The collection “through the window of a sandcastle” by Nigerian poet amu nnadi (Origami Books/Parresia Publishers Ltd., 2013), has been named the winner of the inaugural Glenna Luschei Prize for African Poetry by the African Poetry Book fund, established through the generosity of Laura Sillerman and in partnership with UNL’s literary journal, Prairie Schooner.
Funded by literary philanthropist and poet Glenna Luschei, the Luschei Prize is a unique pan-African poetry prize established to promote African poetry written in English or in translation by recognizing a significant book published each year by an African poet. Each year, an internationally renowned poet judges the prize. This year’s judge was award-winning poet and novelist Chris Abani.
Abani said that in reading “through the window of a sandcastle,” “We come face to face with a truly original voice” that “creates new metaphors, new spaces of being, and new cartographies of the African soul. There are traces here of Christopher Okigbo’s striking vision and voice, of Eliot’s sense of epic, of Walcott’s ability to turn quotidian diction into a song of light, and yet a melancholy, a brilliance, a dance that is all original, all amu nnadi.”
Abani called the poems themselves poems of “remarkable lyric grace” with “a capacious imagination.”

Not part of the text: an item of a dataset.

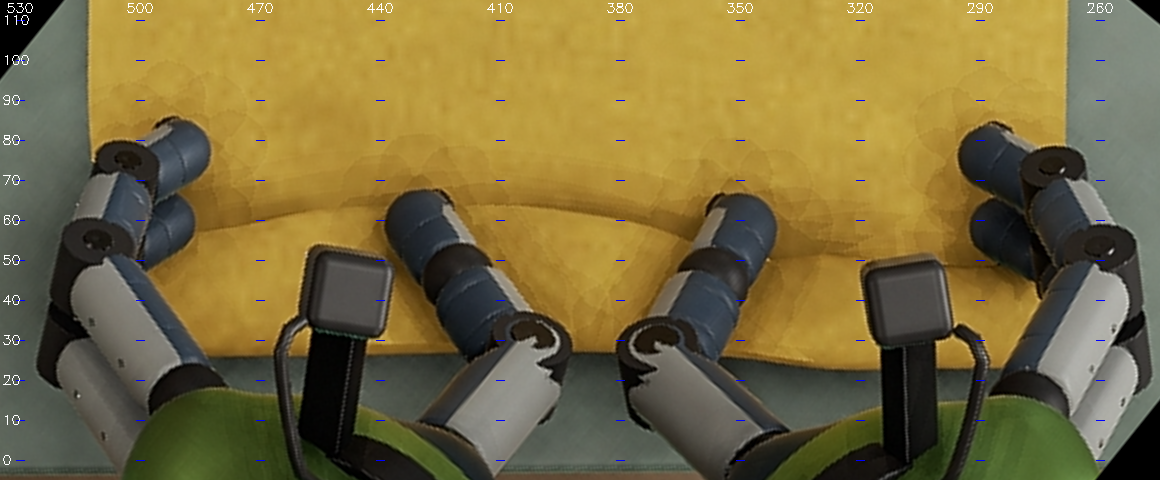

Kwame Dawes, director of the African Poetry Book Fund, said, “One never knows what will emerge with these contests, so it is extremely exciting to see this remarkable book by amu nnadi as the inaugural winner of the Glenna Luschei African Book Prize. Our hope is that the prize will, in some small way, draw greater attention to a writer and a book that deserves to be read by lovers of poetry the world over.”
Uzor Maxim Uzoatu has written, “amu nnadi is the most sensitive of poets. Like Pablo Neruda, he delves deftly into the innermost of emotions.” Parresia Publishers Ltd.’s Richard Ali calls the book “annoyingly brilliant.”
nnadi describes the moment he discovered poetry as finding “a world filled with magic. I was captive. I think I am one of poetry’s happiest prisoners. Poetry fulfills and satisfies my compulsions and wildness. I write because I love poetry immensely. It is my life now.”
He is the author of two collections of poems in addition to “through the window of a sandcastle”: “the fire within,” winner of the 2002 Association of Nigeria Authors’ Prize for Poetry, and “pilgrim’s passage,” shortlisted for the 2005 Nigeria Prize for Literature. “through the window of a sandcastle” is a winner of the 2013 ANA Poetry Prize and runner-up to the 2013 Nigeria Prize for Literature. “through the windows of a sandcastle” is available at Amazon.com.